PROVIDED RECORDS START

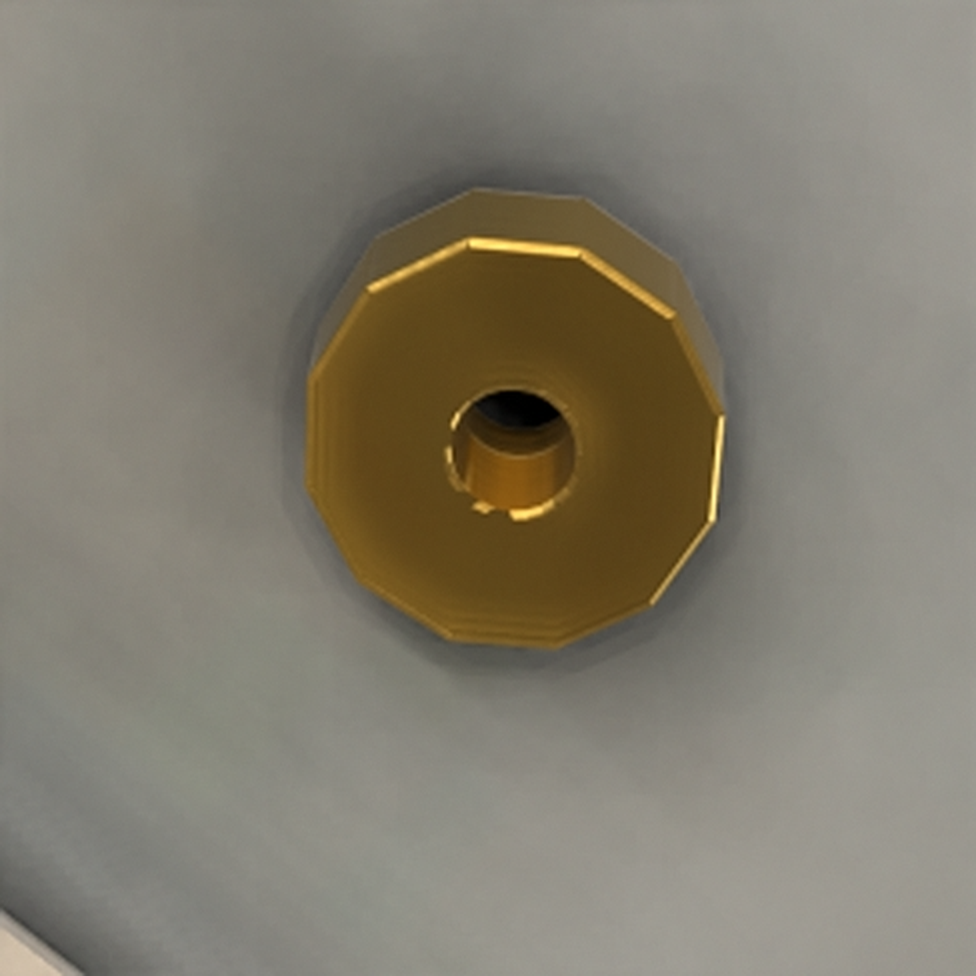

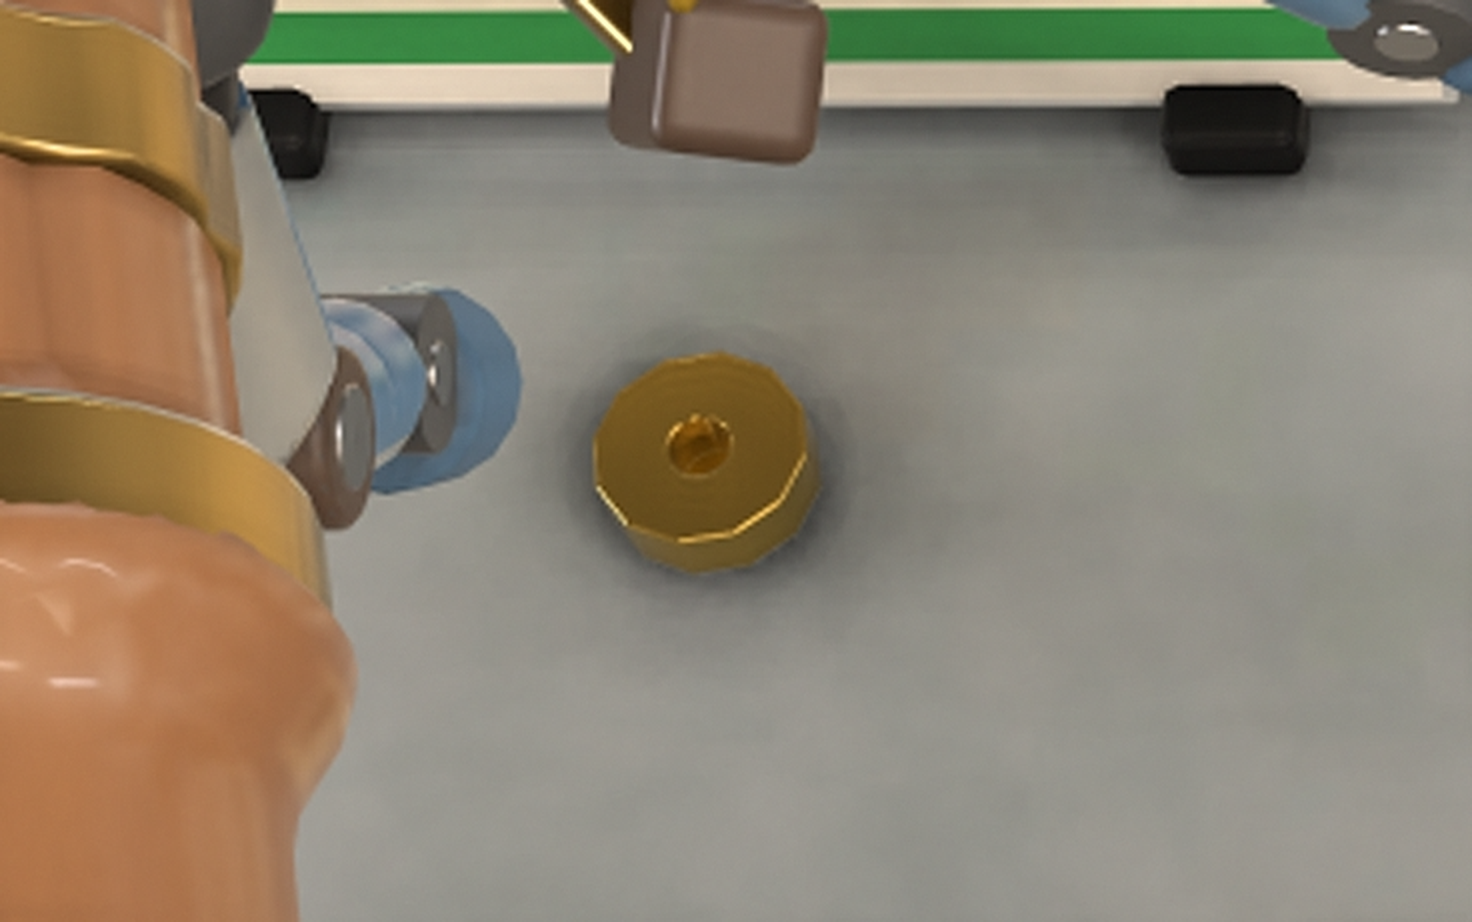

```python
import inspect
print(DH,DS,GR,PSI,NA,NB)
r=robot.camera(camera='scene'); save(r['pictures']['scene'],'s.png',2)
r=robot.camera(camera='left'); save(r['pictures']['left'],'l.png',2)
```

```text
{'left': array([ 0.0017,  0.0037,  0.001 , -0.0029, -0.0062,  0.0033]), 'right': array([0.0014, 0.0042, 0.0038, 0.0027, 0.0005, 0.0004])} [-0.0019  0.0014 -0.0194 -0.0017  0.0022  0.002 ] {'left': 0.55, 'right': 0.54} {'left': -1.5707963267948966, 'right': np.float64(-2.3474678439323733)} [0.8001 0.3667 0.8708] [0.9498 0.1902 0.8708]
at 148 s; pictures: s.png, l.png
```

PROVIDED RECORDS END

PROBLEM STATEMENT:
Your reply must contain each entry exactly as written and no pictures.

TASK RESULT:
```python
import inspect
print(DH,DS,GR,PSI,NA,NB)
r=robot.camera(camera='scene'); save(r['pictures']['scene'],'s.png',2)
r=robot.camera(camera='left'); save(r['pictures']['left'],'l.png',2)
```

```text
{'left': array([ 0.0017,  0.0037,  0.001 , -0.0029, -0.0062,  0.0033]), 'right': array([0.0014, 0.0042, 0.0038, 0.0027, 0.0005, 0.0004])} [-0.0019  0.0014 -0.0194 -0.0017  0.0022  0.002 ] {'left': 0.55, 'right': 0.54} {'left': -1.5707963267948966, 'right': np.float64(-2.3474678439323733)} [0.8001 0.3667 0.8708] [0.9498 0.1902 0.8708]
at 148 s; pictures: s.png, l.png
```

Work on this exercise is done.